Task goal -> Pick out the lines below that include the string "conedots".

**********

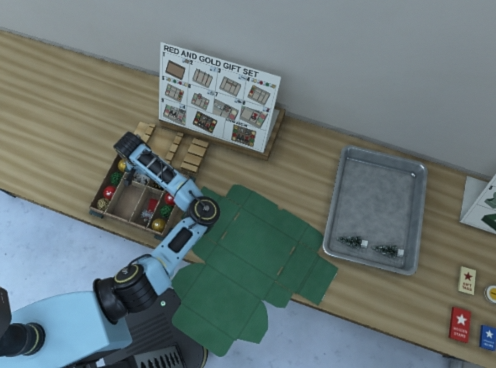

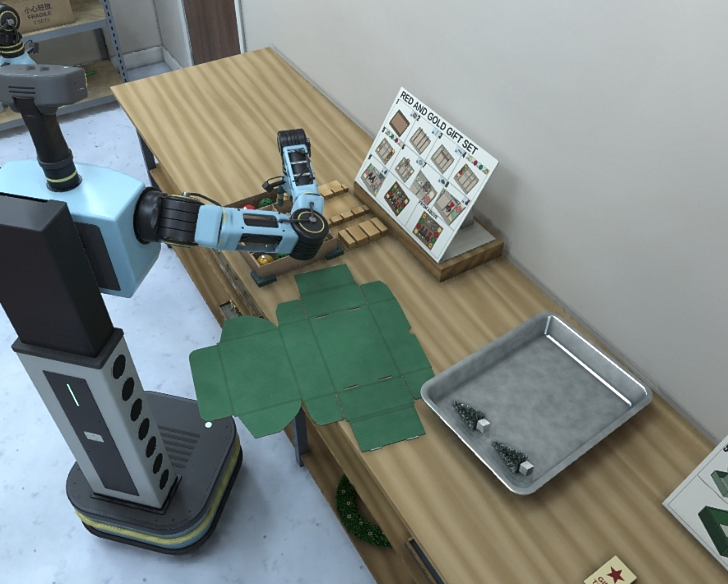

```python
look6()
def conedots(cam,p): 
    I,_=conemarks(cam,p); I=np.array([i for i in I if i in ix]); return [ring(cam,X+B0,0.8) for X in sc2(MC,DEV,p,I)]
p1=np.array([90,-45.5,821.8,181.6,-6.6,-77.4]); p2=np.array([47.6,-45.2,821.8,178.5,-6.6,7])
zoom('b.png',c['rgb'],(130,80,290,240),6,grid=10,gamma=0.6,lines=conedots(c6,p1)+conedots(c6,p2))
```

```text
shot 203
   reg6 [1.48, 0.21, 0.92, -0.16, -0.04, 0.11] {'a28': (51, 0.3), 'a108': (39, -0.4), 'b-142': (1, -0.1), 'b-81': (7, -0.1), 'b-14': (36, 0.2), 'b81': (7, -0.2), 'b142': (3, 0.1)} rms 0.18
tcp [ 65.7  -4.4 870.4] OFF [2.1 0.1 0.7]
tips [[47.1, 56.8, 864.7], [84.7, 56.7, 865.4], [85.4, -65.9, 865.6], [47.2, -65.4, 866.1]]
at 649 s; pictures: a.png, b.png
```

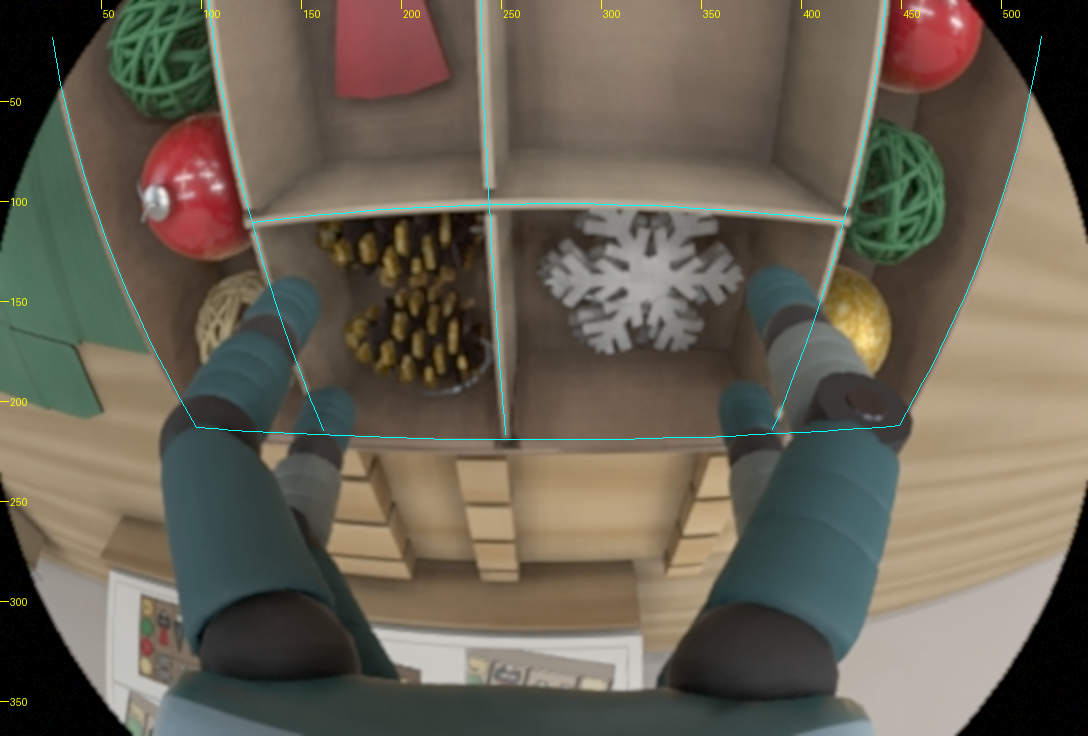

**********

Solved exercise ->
def conedots(cam,p): 
zoom('b.png',c['rgb'],(130,80,290,240),6,grid=10,gamma=0.6,lines=conedots(c6,p1)+conedots(c6,p2))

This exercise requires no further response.